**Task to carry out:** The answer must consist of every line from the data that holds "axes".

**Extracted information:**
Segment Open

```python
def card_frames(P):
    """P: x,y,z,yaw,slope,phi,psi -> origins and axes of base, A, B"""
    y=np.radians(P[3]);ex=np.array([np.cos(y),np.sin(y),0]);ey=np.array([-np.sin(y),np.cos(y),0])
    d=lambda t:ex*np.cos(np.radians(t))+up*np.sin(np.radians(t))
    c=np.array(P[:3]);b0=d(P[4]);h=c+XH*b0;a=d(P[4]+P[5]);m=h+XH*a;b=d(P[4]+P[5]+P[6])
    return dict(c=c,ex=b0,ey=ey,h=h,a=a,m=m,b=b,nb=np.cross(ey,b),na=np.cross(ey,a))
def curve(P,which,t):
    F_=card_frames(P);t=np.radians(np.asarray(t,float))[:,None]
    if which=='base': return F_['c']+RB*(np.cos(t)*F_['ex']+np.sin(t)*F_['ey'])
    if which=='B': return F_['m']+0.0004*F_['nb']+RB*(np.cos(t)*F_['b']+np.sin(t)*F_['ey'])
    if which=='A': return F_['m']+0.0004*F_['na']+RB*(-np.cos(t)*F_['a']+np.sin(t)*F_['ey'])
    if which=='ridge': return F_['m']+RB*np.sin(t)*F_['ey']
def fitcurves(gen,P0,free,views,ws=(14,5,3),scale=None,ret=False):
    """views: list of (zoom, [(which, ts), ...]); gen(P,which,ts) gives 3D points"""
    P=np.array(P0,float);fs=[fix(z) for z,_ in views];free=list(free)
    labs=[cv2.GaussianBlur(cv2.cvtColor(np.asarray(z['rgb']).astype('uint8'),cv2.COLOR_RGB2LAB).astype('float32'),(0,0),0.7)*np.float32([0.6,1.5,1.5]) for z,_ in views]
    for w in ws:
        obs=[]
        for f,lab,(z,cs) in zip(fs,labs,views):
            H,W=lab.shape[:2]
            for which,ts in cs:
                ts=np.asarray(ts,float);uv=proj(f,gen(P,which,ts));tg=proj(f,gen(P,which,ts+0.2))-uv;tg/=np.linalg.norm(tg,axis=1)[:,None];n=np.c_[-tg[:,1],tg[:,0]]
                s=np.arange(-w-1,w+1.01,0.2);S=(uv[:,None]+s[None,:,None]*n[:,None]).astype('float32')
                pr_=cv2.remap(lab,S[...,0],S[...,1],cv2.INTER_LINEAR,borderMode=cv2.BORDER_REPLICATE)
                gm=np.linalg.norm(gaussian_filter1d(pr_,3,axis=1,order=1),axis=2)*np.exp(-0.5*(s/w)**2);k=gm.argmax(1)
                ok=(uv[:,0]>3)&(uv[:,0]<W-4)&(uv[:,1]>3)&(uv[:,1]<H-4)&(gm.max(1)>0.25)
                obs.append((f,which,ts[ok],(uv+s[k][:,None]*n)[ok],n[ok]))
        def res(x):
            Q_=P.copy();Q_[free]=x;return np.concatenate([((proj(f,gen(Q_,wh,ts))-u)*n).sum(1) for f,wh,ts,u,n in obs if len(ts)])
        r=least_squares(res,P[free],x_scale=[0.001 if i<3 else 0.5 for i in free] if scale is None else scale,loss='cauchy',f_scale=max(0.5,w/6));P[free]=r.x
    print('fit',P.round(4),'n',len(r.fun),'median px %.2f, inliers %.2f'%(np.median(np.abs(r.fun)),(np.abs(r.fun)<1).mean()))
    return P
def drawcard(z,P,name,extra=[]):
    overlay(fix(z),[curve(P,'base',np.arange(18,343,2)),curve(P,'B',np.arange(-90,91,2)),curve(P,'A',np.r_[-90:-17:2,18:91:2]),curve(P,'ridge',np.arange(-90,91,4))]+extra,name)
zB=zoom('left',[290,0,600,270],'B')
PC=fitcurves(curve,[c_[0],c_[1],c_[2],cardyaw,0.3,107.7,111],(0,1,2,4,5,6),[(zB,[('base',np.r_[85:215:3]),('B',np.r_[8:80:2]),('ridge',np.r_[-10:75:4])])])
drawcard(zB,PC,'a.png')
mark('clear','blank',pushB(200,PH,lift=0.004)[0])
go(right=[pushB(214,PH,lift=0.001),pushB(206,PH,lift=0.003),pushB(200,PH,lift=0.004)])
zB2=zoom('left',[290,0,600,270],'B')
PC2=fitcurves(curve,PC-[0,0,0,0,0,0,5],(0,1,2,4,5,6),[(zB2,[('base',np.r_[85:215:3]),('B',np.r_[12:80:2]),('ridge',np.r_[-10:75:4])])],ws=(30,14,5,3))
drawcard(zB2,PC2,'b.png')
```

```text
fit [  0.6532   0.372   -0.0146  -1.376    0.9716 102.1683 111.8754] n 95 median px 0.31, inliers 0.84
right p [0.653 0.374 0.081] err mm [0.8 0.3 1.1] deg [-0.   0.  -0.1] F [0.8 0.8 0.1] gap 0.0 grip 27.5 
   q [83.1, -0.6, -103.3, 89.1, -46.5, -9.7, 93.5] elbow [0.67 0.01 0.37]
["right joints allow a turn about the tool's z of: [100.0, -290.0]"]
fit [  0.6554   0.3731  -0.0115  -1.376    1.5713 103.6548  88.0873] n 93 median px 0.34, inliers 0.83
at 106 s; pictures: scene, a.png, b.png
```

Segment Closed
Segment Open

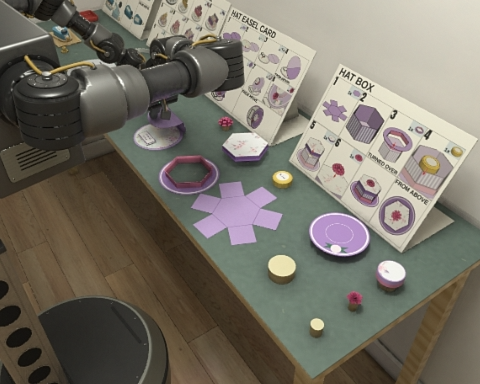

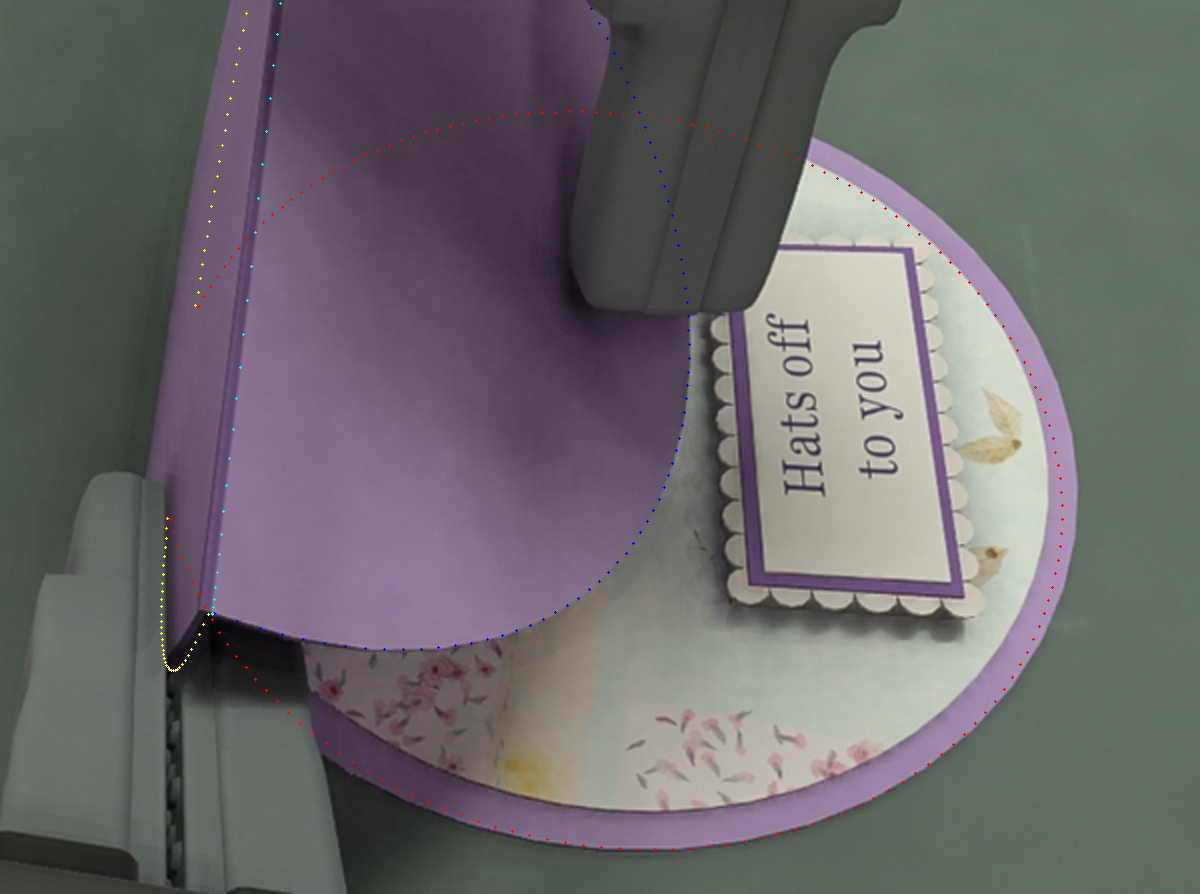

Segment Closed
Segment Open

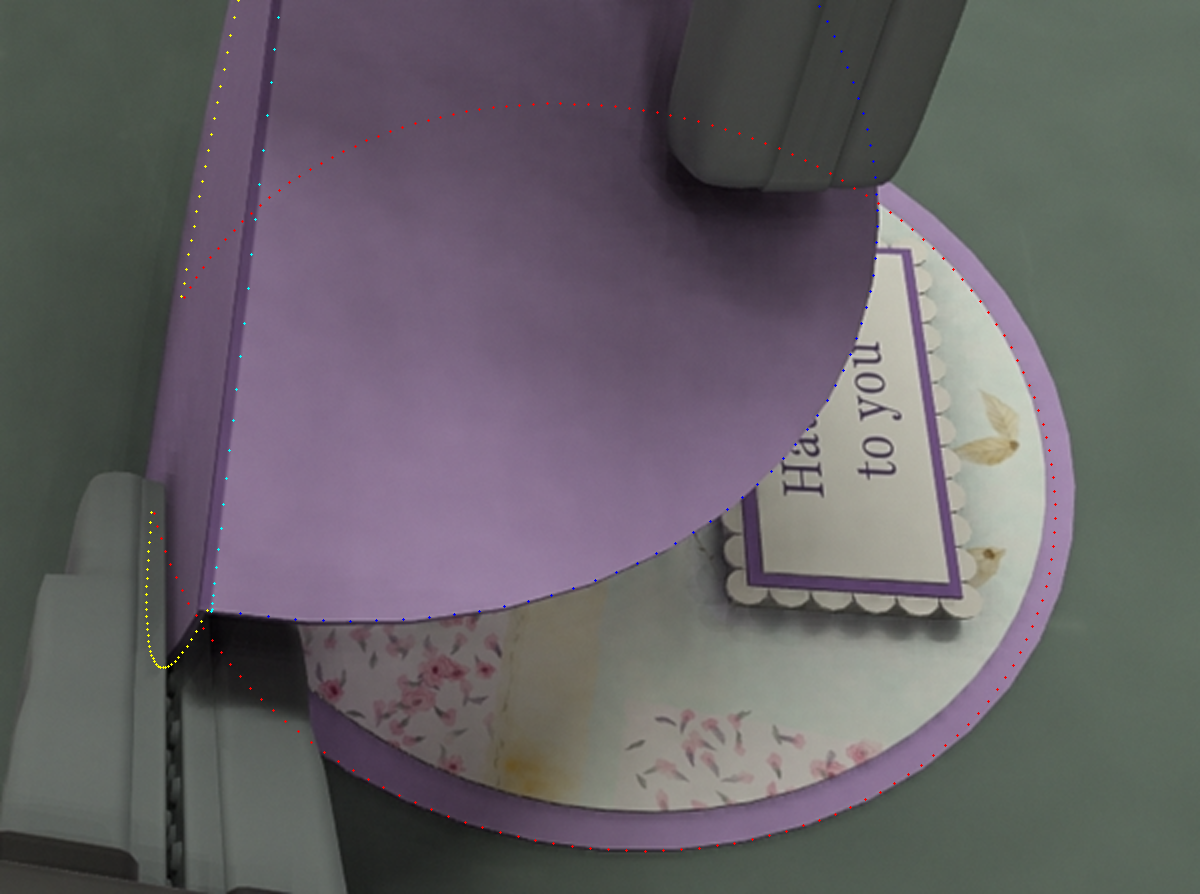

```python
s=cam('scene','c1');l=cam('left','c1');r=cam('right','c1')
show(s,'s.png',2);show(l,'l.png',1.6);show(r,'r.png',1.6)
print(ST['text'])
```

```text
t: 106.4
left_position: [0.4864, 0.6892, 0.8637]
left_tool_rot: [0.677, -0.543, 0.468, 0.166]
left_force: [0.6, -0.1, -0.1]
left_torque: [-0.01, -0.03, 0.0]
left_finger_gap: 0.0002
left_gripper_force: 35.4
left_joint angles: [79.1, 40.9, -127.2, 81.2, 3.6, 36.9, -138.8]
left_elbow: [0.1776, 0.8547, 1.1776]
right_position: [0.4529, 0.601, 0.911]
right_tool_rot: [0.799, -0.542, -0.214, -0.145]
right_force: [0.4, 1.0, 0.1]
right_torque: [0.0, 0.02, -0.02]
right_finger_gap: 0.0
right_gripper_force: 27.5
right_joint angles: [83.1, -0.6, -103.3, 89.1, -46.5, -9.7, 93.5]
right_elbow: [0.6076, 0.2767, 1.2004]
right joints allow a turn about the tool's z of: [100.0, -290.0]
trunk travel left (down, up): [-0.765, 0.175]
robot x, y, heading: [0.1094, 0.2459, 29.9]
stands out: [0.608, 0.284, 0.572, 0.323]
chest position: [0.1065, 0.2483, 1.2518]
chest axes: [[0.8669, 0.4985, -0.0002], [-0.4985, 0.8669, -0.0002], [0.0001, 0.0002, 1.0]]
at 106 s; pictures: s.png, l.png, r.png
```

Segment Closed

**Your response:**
    """P: x,y,z,yaw,slope,phi,psi -> origins and axes of base, A, B"""
chest axes: [[0.8669, 0.4985, -0.0002], [-0.4985, 0.8669, -0.0002], [0.0001, 0.0002, 1.0]]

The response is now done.